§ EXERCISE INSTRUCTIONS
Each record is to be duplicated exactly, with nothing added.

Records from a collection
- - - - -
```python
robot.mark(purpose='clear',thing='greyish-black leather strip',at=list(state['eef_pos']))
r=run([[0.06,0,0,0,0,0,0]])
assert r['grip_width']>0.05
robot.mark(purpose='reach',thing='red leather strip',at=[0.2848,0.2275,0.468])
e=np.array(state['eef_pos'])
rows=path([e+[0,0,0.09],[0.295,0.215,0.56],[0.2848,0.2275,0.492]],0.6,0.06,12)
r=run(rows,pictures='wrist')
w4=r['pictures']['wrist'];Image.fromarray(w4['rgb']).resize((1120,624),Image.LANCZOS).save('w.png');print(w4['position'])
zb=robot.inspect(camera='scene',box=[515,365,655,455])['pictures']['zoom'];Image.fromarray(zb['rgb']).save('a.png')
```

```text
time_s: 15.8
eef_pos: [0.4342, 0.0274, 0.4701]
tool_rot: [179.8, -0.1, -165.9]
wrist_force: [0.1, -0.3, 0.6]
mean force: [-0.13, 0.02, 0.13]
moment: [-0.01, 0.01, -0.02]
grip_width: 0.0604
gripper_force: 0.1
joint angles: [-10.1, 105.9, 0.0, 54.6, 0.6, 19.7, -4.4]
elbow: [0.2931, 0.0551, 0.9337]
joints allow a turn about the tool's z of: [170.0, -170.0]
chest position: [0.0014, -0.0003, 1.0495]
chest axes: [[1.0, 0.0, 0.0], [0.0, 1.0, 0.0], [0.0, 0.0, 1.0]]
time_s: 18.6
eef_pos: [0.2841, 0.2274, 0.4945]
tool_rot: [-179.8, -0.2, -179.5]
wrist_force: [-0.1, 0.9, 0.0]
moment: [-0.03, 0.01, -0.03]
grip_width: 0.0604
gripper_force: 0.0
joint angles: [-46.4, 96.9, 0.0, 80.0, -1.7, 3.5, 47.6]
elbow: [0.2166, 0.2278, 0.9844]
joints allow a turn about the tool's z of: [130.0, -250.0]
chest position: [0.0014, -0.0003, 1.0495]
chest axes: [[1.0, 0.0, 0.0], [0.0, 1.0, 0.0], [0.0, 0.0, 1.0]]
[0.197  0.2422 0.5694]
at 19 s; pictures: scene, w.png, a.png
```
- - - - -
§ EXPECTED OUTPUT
```python
robot.mark(purpose='clear',thing='greyish-black leather strip',at=list(state['eef_pos']))
r=run([[0.06,0,0,0,0,0,0]])
assert r['grip_width']>0.05
robot.mark(purpose='reach',thing='red leather strip',at=[0.2848,0.2275,0.468])
e=np.array(state['eef_pos'])
rows=path([e+[0,0,0.09],[0.295,0.215,0.56],[0.2848,0.2275,0.492]],0.6,0.06,12)
r=run(rows,pictures='wrist')
w4=r['pictures']['wrist'];Image.fromarray(w4['rgb']).resize((1120,624),Image.LANCZOS).save('w.png');print(w4['position'])
zb=robot.inspect(camera='scene',box=[515,365,655,455])['pictures']['zoom'];Image.fromarray(zb['rgb']).save('a.png')
```

```text
time_s: 15.8
eef_pos: [0.4342, 0.0274, 0.4701]
tool_rot: [179.8, -0.1, -165.9]
wrist_force: [0.1, -0.3, 0.6]
mean force: [-0.13, 0.02, 0.13]
moment: [-0.01, 0.01, -0.02]
grip_width: 0.0604
gripper_force: 0.1
joint angles: [-10.1, 105.9, 0.0, 54.6, 0.6, 19.7, -4.4]
elbow: [0.2931, 0.0551, 0.9337]
joints allow a turn about the tool's z of: [170.0, -170.0]
chest position: [0.0014, -0.0003, 1.0495]
chest axes: [[1.0, 0.0, 0.0], [0.0, 1.0, 0.0], [0.0, 0.0, 1.0]]
time_s: 18.6
eef_pos: [0.2841, 0.2274, 0.4945]
tool_rot: [-179.8, -0.2, -179.5]
wrist_force: [-0.1, 0.9, 0.0]
moment: [-0.03, 0.01, -0.03]
grip_width: 0.0604
gripper_force: 0.0
joint angles: [-46.4, 96.9, 0.0, 80.0, -1.7, 3.5, 47.6]
elbow: [0.2166, 0.2278, 0.9844]
joints allow a turn about the tool's z of: [130.0, -250.0]
chest position: [0.0014, -0.0003, 1.0495]
chest axes: [[1.0, 0.0, 0.0], [0.0, 1.0, 0.0], [0.0, 0.0, 1.0]]
[0.197  0.2422 0.5694]
at 19 s; pictures: scene, w.png, a.png
```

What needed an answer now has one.